Even characters who might once have been defined by a single trait – such as a Klingon cadet – are allowed to exist in contradiction, redefining what those identities can mean within the context of Starfleet. The show is not interested in flattening its characters into archetypes. It is interested in watching them collide, challenge one another, and, in doing so, reshape the institution they are preparing to serve.
This is where Starfleet Academy is at its most compelling. Starfleet is not presented here as an institution of fully-realized ideals. It is presented as a process. The cadets are not expected to arrive as paragons of Federation values. They are expected to learn how to become them and, perhaps more importantly, to decide what those values should look like in a galaxy that has already seen them fail.

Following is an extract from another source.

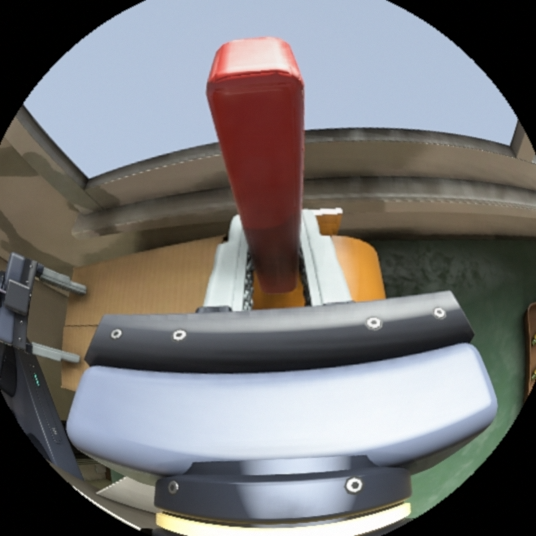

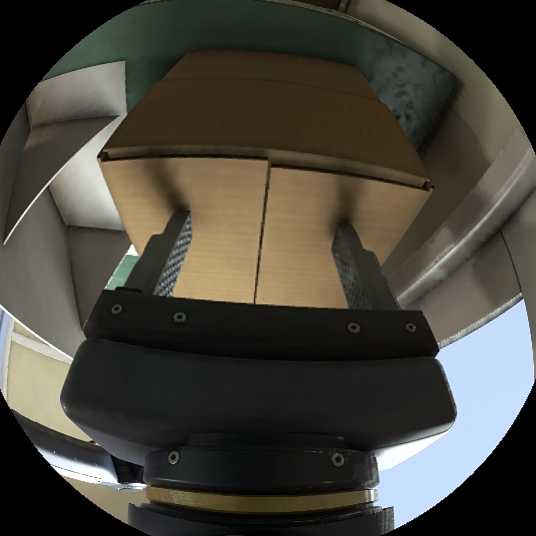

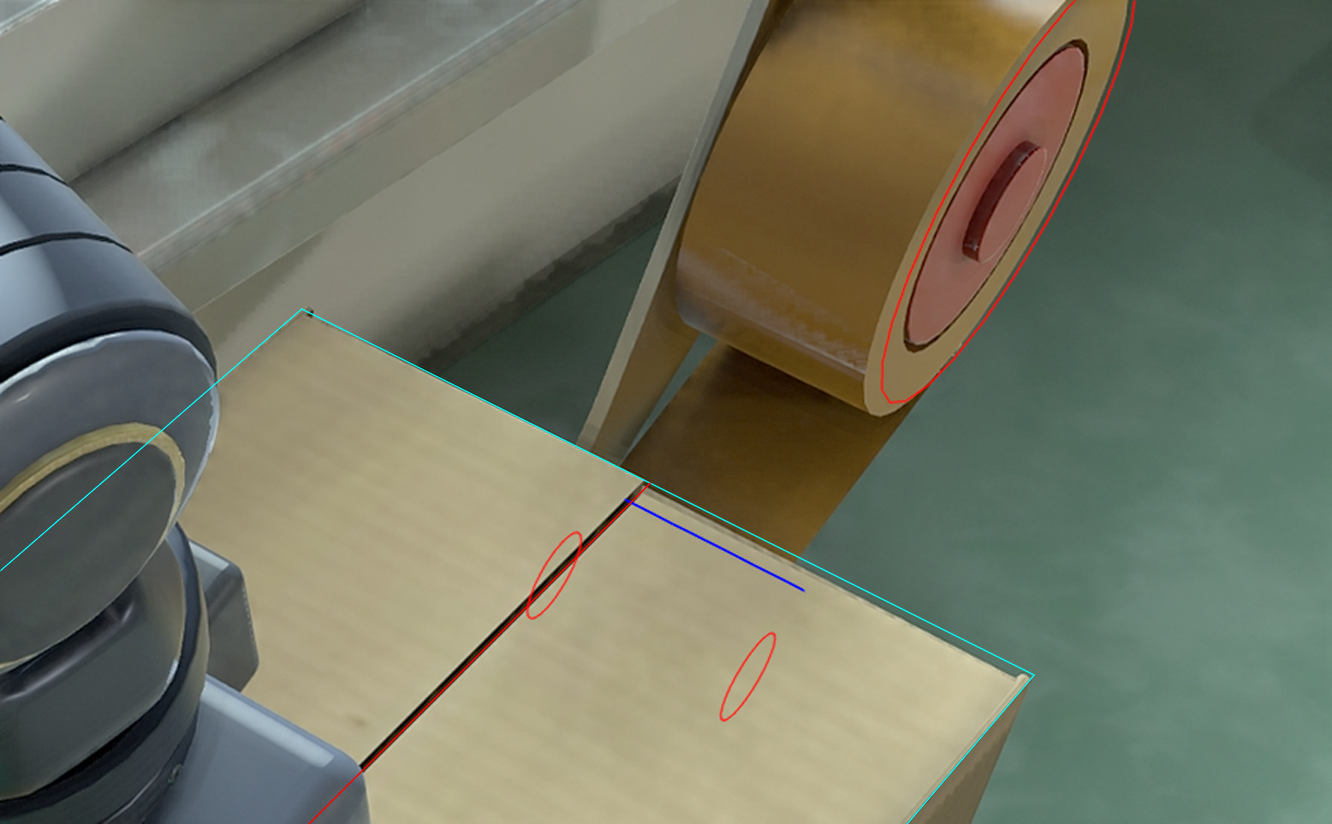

That distinction gives the series a thematic weight that extends beyond its immediate narrative. The Federation’s reconstruction is not simply a matter of restoring what was lost. It is a question of whether what existed before is worth restoring in the same form.
The season’s central antagonist, Nus Braka, embodies that tension. Played with a sharp, almost unsettling charisma by Paul Giamatti, Braka’s grievances are rooted in genuine experiences of abandonment and systemic failure. Where Starfleet sees itself as an aspirational force for good, Braka sees hypocrisy in a system that proclaims ideals it does not always uphold.

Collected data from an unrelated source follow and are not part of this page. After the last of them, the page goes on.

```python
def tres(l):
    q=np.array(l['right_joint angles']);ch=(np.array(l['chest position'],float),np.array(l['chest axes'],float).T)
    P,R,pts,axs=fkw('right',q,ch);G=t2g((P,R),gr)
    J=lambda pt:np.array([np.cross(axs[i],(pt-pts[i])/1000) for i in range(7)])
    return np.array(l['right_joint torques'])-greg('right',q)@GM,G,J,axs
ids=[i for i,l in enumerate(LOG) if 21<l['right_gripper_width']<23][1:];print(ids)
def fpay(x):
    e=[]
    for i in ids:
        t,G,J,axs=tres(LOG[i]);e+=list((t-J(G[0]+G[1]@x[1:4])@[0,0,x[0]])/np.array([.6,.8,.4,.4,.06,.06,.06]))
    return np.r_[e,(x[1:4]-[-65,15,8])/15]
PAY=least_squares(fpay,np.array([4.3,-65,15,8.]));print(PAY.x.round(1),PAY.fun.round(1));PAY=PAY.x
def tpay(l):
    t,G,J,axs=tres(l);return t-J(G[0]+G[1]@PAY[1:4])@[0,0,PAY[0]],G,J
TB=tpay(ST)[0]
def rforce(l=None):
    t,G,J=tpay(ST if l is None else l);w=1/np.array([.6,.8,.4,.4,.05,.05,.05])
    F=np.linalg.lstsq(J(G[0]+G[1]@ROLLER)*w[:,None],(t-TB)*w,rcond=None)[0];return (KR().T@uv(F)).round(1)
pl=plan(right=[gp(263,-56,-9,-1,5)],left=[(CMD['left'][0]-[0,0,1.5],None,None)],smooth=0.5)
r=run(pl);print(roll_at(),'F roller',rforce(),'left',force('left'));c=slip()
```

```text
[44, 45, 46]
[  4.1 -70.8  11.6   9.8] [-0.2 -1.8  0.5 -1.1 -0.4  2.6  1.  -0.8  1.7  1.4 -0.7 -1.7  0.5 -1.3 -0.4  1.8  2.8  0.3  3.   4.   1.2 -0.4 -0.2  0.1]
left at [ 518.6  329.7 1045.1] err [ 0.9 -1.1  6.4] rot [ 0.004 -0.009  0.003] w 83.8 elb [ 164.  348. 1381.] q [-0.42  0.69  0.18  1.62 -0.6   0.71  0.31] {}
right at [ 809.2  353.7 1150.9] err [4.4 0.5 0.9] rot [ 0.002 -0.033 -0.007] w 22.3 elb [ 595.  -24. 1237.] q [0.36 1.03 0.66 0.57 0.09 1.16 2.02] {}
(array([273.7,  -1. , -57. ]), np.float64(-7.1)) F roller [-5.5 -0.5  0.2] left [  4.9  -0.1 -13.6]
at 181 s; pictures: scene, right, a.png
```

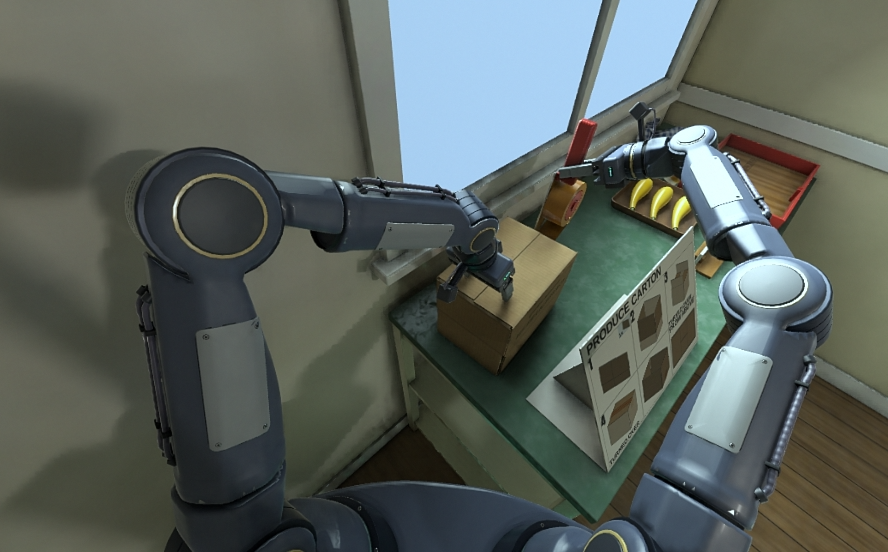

What makes him effective is not the scale of his threat, but the clarity of his argument. He does not seek to destroy the Federation outright. He seeks to expose it, to force it into a confrontation with its own contradictions. In doing so, he becomes less an external enemy than a reflection of the very doubts the series is exploring.
Visually, Starfleet Academy reflects this balance between legacy and reinvention. The production design is expansive and often striking, with a sense of scale that reinforces the idea of a Federation rebuilding itself piece by piece. At the same time, the series maintains a focus on smaller, character-driven spaces – the classrooms, the dormitories, the moments of quiet conversation where the larger themes are distilled into something personal.

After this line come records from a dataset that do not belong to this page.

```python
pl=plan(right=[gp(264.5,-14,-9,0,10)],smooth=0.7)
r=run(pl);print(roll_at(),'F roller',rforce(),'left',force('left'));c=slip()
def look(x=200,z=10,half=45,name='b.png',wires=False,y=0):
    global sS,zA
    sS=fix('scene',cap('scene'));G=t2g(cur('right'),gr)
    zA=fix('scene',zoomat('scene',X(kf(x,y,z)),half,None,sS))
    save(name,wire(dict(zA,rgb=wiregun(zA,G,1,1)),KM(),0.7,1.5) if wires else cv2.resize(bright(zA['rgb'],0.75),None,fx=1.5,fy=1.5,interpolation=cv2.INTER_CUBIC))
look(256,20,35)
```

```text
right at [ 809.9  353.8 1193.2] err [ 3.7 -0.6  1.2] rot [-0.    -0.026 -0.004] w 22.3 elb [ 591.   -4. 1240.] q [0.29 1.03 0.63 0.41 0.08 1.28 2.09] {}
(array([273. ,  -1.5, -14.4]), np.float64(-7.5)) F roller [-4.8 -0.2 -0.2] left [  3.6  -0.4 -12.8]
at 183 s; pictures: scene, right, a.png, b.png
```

It is, however, not without its growing pains. Like its cadets, the series occasionally struggles to find its footing. Early episodes can feel uneven, juggling tone and pacing in ways that do not always cohere. There are moments where the dialogue leans too heavily into contemporary rhythms, creating a slight dissonance with the far-future setting. And while the ensemble is strong, not every character is given equal depth in the early going, leaving some arcs feeling less fully realized than others.
Yet these imperfections feel, in a way, appropriate. Starfleet Academy is a show about people learning who they are within a system that is itself still evolving. Its unevenness mirrors that process. By the latter half of the season, the series begins to find a more confident rhythm, balancing its character work with the broader narrative stakes in a way that feels both engaging and purposeful.
The finale, in particular, brings these threads together with a sense of earned cohesion. When the cadets are placed in a real crisis – forced to act not as students, but as officers – the series makes its central argument clear. Starfleet is not defined by perfection. It is defined by the willingness to work toward something better, even in the face of failure.
That idea echoes across the season, culminating in Caleb’s realization that he can move forward without abandoning his past, leaving the audience with a sense of optimism as we look toward the second half of this series and the franchise’s uncertain future beyond it.
Because in the end, Star Trek: Starfleet Academy is not just about the future of the galaxy, but about the people who will inherit it, and whether they can choose, despite everything, to believe in it.